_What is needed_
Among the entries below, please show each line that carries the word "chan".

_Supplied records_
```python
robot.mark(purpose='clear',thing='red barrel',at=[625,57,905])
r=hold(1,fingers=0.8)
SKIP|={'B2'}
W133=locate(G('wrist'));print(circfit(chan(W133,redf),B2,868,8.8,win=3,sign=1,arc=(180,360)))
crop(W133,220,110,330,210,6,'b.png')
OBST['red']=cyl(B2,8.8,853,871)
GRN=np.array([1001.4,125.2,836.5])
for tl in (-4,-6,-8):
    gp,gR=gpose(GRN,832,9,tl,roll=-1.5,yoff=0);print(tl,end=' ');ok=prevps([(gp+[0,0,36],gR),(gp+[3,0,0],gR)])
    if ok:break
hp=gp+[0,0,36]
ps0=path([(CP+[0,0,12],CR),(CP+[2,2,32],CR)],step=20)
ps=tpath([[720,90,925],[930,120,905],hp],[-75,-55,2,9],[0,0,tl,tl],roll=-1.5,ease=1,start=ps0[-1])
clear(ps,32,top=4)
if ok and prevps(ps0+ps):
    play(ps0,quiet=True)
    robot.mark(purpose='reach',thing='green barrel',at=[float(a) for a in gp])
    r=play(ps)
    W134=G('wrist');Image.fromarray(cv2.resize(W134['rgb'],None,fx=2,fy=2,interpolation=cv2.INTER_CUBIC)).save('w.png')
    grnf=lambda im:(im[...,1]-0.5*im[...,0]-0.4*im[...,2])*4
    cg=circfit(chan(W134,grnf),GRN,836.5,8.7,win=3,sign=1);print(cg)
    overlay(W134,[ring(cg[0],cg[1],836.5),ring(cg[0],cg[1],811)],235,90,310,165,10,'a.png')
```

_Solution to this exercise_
W133=locate(G('wrist'));print(circfit(chan(W133,redf),B2,868,8.8,win=3,sign=1,arc=(180,360)))
    cg=circfit(chan(W134,grnf),GRN,836.5,8.7,win=3,sign=1);print(cg)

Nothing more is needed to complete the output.